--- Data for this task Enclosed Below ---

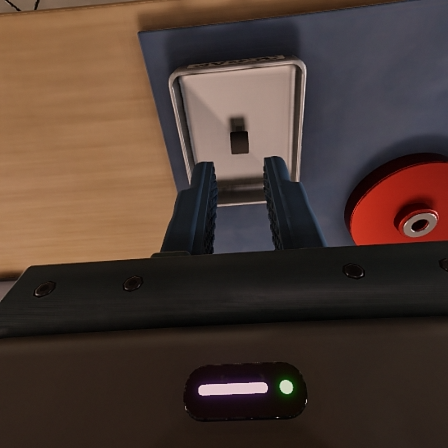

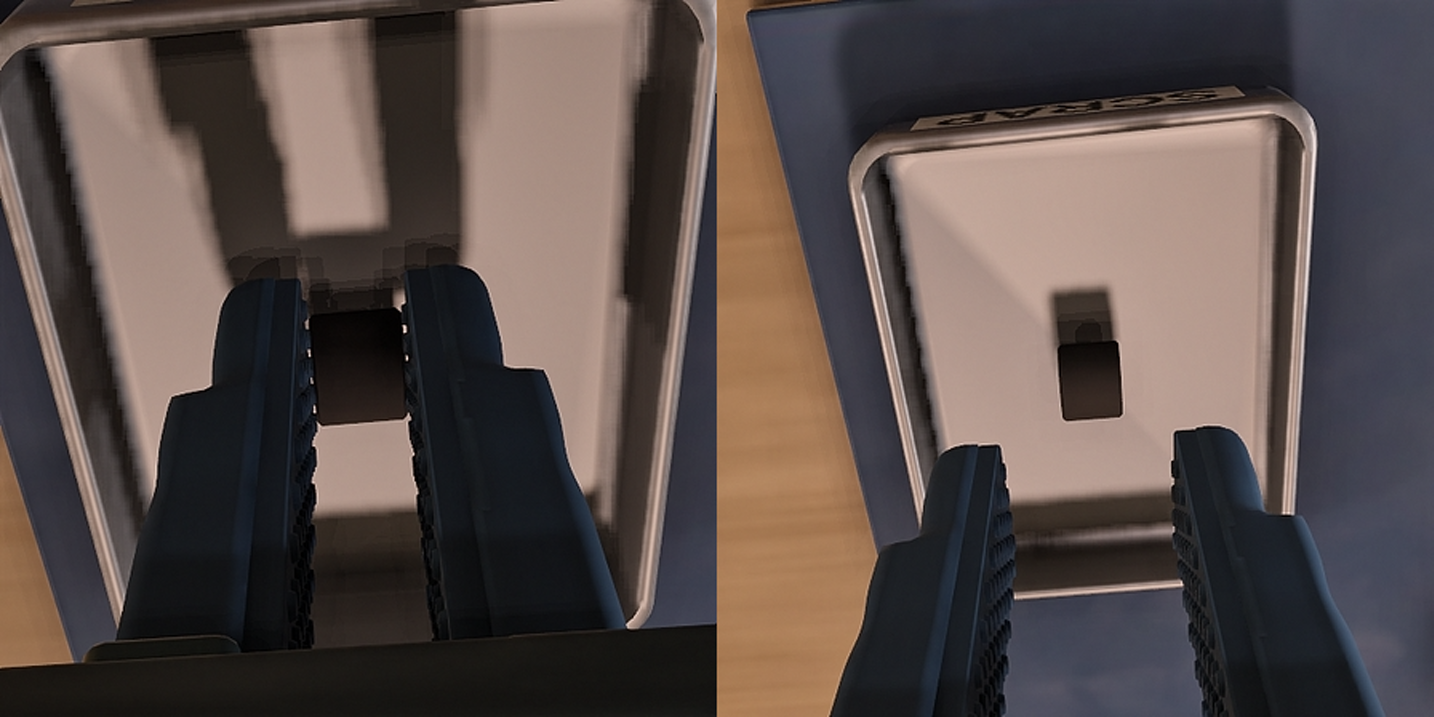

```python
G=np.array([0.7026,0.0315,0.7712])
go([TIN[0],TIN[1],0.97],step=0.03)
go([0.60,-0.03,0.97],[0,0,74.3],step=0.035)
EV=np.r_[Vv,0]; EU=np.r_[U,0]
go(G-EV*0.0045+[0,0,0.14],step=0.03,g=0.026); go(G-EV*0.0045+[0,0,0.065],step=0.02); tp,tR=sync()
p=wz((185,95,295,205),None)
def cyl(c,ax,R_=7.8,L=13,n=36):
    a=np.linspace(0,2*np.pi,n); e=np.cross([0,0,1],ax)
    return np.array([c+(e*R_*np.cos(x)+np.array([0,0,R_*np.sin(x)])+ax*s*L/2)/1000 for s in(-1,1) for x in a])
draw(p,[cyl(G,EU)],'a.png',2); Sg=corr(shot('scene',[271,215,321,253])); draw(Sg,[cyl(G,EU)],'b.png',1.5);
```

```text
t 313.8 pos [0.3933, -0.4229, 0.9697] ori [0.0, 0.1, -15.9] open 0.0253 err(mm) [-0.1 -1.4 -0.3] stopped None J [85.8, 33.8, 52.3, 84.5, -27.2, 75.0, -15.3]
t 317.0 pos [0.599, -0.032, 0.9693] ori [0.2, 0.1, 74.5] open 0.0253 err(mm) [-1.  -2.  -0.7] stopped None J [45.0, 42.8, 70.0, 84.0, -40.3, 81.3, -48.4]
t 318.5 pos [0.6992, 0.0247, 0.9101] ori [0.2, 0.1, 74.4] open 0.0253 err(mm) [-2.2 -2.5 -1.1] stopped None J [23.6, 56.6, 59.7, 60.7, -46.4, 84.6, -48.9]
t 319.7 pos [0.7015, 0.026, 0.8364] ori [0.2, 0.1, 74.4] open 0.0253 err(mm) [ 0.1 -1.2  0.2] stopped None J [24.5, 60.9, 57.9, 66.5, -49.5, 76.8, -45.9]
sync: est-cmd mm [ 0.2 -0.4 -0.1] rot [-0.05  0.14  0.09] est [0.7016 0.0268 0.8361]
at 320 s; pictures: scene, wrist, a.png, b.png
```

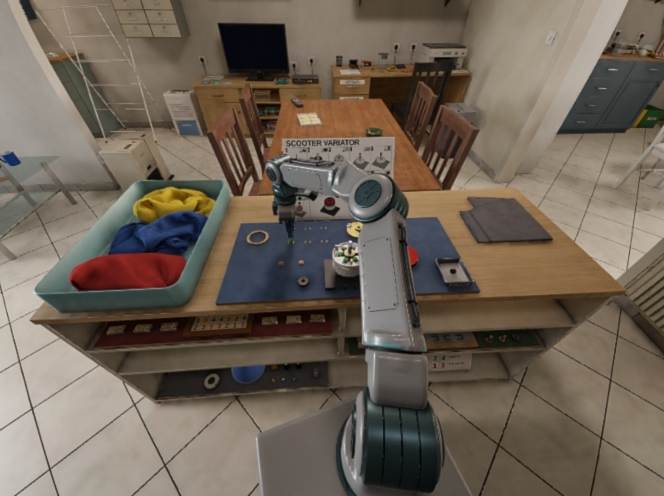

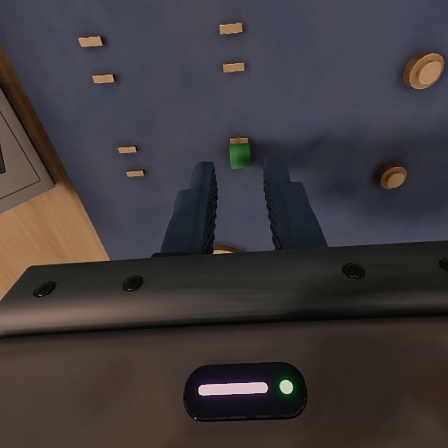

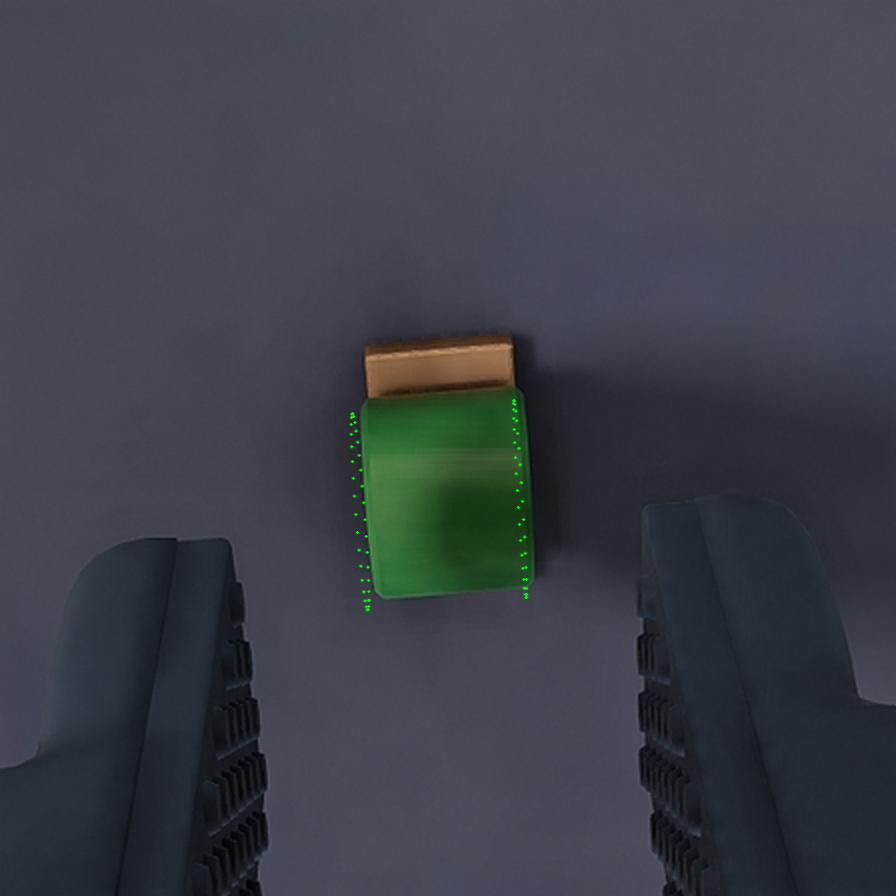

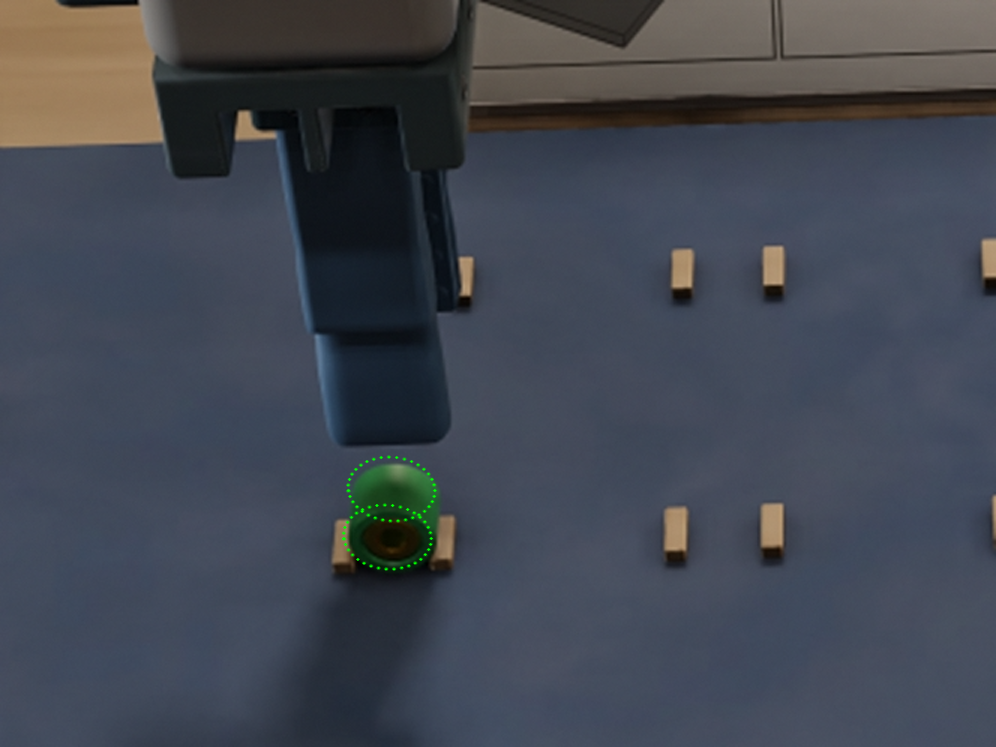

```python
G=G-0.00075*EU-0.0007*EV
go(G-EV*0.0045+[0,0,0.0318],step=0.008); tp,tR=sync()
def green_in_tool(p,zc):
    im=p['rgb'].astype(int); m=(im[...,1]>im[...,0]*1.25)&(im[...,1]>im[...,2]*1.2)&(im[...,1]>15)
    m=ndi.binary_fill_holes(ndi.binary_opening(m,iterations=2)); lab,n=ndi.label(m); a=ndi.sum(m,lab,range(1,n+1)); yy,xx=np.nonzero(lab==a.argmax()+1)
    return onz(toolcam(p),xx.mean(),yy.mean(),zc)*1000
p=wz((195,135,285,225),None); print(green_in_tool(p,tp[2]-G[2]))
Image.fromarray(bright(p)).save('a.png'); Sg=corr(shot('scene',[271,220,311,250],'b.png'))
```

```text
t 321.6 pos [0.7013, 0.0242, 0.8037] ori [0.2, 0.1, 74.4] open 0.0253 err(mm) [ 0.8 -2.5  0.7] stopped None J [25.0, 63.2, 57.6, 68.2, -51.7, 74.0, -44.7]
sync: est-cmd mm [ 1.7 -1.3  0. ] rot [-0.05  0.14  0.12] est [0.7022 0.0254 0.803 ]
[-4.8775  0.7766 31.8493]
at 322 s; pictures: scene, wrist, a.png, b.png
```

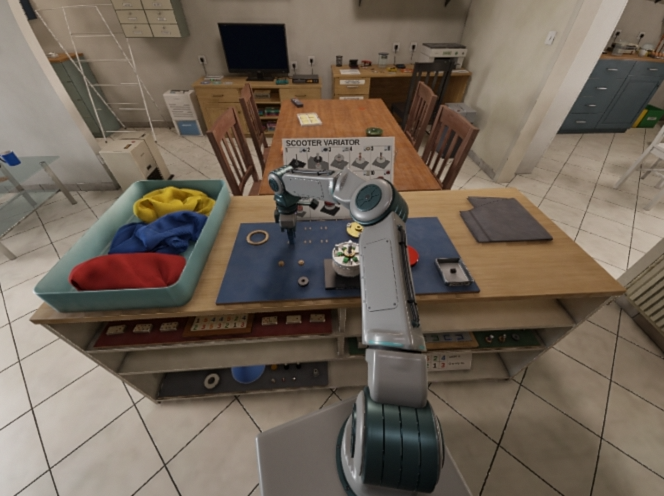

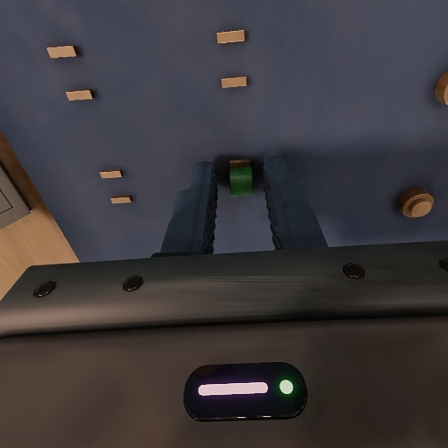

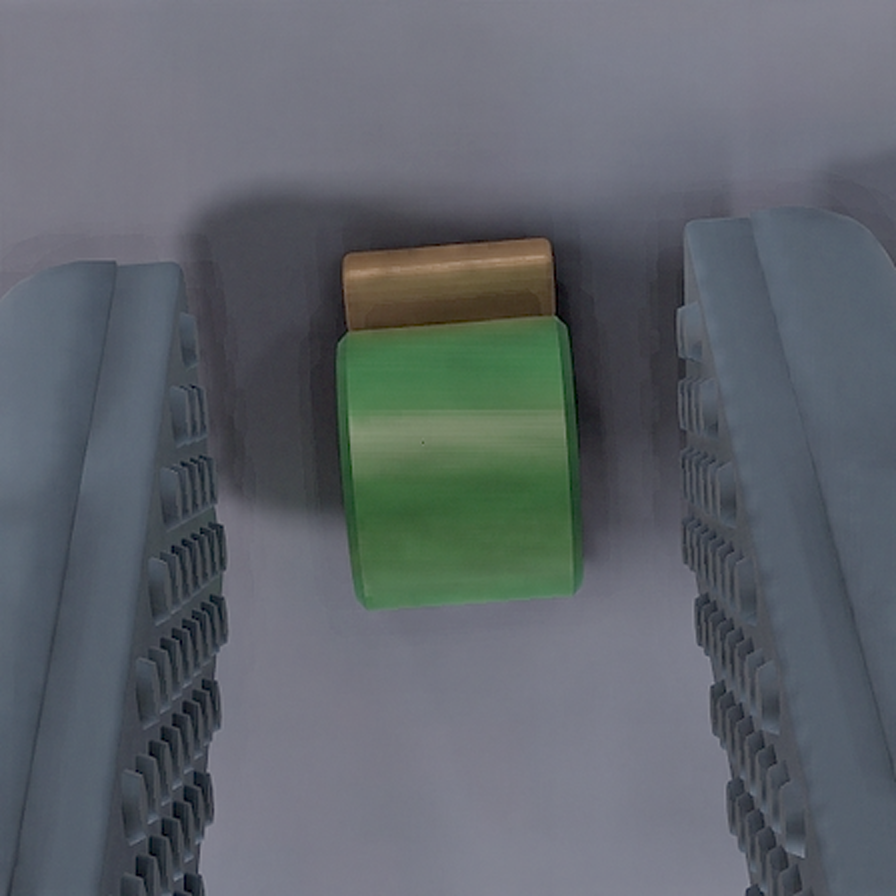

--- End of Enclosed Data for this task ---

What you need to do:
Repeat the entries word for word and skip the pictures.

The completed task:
```python
G=np.array([0.7026,0.0315,0.7712])
go([TIN[0],TIN[1],0.97],step=0.03)
go([0.60,-0.03,0.97],[0,0,74.3],step=0.035)
EV=np.r_[Vv,0]; EU=np.r_[U,0]
go(G-EV*0.0045+[0,0,0.14],step=0.03,g=0.026); go(G-EV*0.0045+[0,0,0.065],step=0.02); tp,tR=sync()
p=wz((185,95,295,205),None)
def cyl(c,ax,R_=7.8,L=13,n=36):
    a=np.linspace(0,2*np.pi,n); e=np.cross([0,0,1],ax)
    return np.array([c+(e*R_*np.cos(x)+np.array([0,0,R_*np.sin(x)])+ax*s*L/2)/1000 for s in(-1,1) for x in a])
draw(p,[cyl(G,EU)],'a.png',2); Sg=corr(shot('scene',[271,215,321,253])); draw(Sg,[cyl(G,EU)],'b.png',1.5);
```

```text
t 313.8 pos [0.3933, -0.4229, 0.9697] ori [0.0, 0.1, -15.9] open 0.0253 err(mm) [-0.1 -1.4 -0.3] stopped None J [85.8, 33.8, 52.3, 84.5, -27.2, 75.0, -15.3]
t 317.0 pos [0.599, -0.032, 0.9693] ori [0.2, 0.1, 74.5] open 0.0253 err(mm) [-1.  -2.  -0.7] stopped None J [45.0, 42.8, 70.0, 84.0, -40.3, 81.3, -48.4]
t 318.5 pos [0.6992, 0.0247, 0.9101] ori [0.2, 0.1, 74.4] open 0.0253 err(mm) [-2.2 -2.5 -1.1] stopped None J [23.6, 56.6, 59.7, 60.7, -46.4, 84.6, -48.9]
t 319.7 pos [0.7015, 0.026, 0.8364] ori [0.2, 0.1, 74.4] open 0.0253 err(mm) [ 0.1 -1.2  0.2] stopped None J [24.5, 60.9, 57.9, 66.5, -49.5, 76.8, -45.9]
sync: est-cmd mm [ 0.2 -0.4 -0.1] rot [-0.05  0.14  0.09] est [0.7016 0.0268 0.8361]
at 320 s; pictures: scene, wrist, a.png, b.png
```





```python
G=G-0.00075*EU-0.0007*EV
go(G-EV*0.0045+[0,0,0.0318],step=0.008); tp,tR=sync()
def green_in_tool(p,zc):
    im=p['rgb'].astype(int); m=(im[...,1]>im[...,0]*1.25)&(im[...,1]>im[...,2]*1.2)&(im[...,1]>15)
    m=ndi.binary_fill_holes(ndi.binary_opening(m,iterations=2)); lab,n=ndi.label(m); a=ndi.sum(m,lab,range(1,n+1)); yy,xx=np.nonzero(lab==a.argmax()+1)
    return onz(toolcam(p),xx.mean(),yy.mean(),zc)*1000
p=wz((195,135,285,225),None); print(green_in_tool(p,tp[2]-G[2]))
Image.fromarray(bright(p)).save('a.png'); Sg=corr(shot('scene',[271,220,311,250],'b.png'))
```

```text
t 321.6 pos [0.7013, 0.0242, 0.8037] ori [0.2, 0.1, 74.4] open 0.0253 err(mm) [ 0.8 -2.5  0.7] stopped None J [25.0, 63.2, 57.6, 68.2, -51.7, 74.0, -44.7]
sync: est-cmd mm [ 1.7 -1.3  0. ] rot [-0.05  0.14  0.12] est [0.7022 0.0254 0.803 ]
[-4.8775  0.7766 31.8493]
at 322 s; pictures: scene, wrist, a.png, b.png
```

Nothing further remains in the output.